Suddenly anxious, she glanced around into the deep shadows that surrounded her. Atticus was there, deep in thought, silently drumming his fingertips on his chin. Of the killer however, there was no sign, either in the loft itself or in the stables below. The horses were pulling at their hay nets or dozing in their stalls seemingly quite oblivious to the deadly drama that had unfolded so recently just a few feet above their heads.

She turned to the sound of Atticus clattering across the bare boards towards her.

“There is absolutely no sign of anyone here, Lucie,” he reassured her as he crouched low. “And very little else in the way of evidence to help us pin down this brute.”

“I have been a little more successful,” she replied, triumph lifting her tone a little. “See here: I have been able to make out three distinct sets of fingerprints on the handle and this top part of the blade. Two of the sets are remarkably similar, although one of those shows heavy wear and some scarring. By their size, they must be the prints of grown men.

“The third set is quite different; it’s much smaller, such as might have been made by an older child or a woman. If it was left by a woman, it is most likely to have been a gentlewoman because there is very little evidence of wear to the pads.”

Atticus was delighted.

“That is excellent, Lucie. I’ll glue-up some paper to lift the prints if you would get out some of your glass plates to preserve them. We can begin to take prints from those close to the scenes of the murders and eliminate them from our suspicions or otherwise. This is good, hard evidence and we can move forward with this blessed investigation at last, before anyone else gets killed.”

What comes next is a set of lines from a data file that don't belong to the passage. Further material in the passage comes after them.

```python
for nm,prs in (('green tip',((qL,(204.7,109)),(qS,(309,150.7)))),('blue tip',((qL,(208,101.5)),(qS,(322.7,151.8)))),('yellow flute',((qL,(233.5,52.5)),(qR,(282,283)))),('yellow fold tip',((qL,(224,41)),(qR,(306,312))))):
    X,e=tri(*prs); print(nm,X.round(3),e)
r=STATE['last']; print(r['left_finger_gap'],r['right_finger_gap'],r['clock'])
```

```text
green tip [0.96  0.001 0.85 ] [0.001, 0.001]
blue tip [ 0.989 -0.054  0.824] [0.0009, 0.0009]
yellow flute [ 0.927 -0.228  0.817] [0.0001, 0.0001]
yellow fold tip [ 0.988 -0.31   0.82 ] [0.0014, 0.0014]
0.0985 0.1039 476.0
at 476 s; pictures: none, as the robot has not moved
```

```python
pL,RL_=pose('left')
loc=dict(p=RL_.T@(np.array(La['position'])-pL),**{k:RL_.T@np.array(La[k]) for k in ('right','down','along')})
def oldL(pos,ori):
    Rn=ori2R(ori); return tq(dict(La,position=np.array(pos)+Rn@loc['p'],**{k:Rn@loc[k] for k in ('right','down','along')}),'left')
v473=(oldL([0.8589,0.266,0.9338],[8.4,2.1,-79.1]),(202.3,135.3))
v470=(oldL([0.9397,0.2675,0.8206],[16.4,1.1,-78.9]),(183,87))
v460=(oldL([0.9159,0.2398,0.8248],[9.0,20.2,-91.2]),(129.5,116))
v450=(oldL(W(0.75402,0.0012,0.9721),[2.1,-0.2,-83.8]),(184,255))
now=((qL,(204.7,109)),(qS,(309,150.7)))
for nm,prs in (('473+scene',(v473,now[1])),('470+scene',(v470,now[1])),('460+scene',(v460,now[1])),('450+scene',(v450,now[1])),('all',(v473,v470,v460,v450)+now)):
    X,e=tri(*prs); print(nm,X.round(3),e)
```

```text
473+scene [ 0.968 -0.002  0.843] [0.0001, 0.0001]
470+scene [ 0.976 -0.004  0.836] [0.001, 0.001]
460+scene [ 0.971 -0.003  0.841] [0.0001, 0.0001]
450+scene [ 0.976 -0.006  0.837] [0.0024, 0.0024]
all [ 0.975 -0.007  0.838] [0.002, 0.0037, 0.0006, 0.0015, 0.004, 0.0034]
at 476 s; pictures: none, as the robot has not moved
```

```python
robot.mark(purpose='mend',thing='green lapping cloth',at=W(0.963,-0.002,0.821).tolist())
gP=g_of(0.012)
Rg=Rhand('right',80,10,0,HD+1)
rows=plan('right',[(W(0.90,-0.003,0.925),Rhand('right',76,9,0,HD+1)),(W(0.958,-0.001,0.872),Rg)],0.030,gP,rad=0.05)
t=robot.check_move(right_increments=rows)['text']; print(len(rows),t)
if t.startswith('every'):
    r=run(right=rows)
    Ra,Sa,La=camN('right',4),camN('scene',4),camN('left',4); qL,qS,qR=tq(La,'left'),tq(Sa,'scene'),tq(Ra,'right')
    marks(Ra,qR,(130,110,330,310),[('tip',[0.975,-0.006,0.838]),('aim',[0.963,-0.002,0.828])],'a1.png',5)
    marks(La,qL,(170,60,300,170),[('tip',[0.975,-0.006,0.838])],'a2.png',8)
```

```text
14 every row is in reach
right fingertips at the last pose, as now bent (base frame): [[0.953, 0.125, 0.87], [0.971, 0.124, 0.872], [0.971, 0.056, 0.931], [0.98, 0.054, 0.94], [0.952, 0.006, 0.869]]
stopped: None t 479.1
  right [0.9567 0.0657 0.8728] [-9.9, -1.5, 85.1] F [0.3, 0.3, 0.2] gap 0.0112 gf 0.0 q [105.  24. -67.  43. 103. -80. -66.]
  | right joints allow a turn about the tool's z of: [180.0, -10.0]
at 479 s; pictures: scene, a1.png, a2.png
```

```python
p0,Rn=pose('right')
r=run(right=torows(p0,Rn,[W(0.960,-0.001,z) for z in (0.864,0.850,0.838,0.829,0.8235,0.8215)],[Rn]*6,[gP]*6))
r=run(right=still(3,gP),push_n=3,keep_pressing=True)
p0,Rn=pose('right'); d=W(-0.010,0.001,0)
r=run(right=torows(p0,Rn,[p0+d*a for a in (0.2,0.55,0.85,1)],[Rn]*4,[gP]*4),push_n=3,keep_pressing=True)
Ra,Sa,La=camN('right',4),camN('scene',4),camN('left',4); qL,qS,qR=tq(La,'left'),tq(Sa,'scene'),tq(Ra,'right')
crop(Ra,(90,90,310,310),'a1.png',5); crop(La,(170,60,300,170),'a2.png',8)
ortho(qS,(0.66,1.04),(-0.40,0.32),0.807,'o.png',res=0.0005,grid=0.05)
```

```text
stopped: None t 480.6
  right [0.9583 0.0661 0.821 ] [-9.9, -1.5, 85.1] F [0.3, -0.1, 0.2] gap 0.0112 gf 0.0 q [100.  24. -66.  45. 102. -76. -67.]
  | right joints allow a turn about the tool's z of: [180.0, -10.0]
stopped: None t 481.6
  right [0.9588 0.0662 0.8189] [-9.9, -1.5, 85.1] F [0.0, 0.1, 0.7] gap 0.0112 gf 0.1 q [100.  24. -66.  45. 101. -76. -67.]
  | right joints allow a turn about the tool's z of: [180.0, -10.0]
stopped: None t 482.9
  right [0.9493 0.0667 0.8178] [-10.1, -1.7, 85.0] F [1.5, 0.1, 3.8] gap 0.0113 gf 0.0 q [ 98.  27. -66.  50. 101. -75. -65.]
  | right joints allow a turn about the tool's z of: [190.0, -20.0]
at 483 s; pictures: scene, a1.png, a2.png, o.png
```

As he worked to prepare the paper Atticus said, “Once we’ve got the prints safely preserved, we really had better inform the superintendent of this fourth killing and advise him of what we’ve done. Just because the police haven’t officially adopted the technique of fingertip print comparison yet shouldn’t stop Mr Robson from benefitting from the fact that we have. My word, Lucie, this is becoming more like the East End of London than a rural village in sleepy Northumberland.”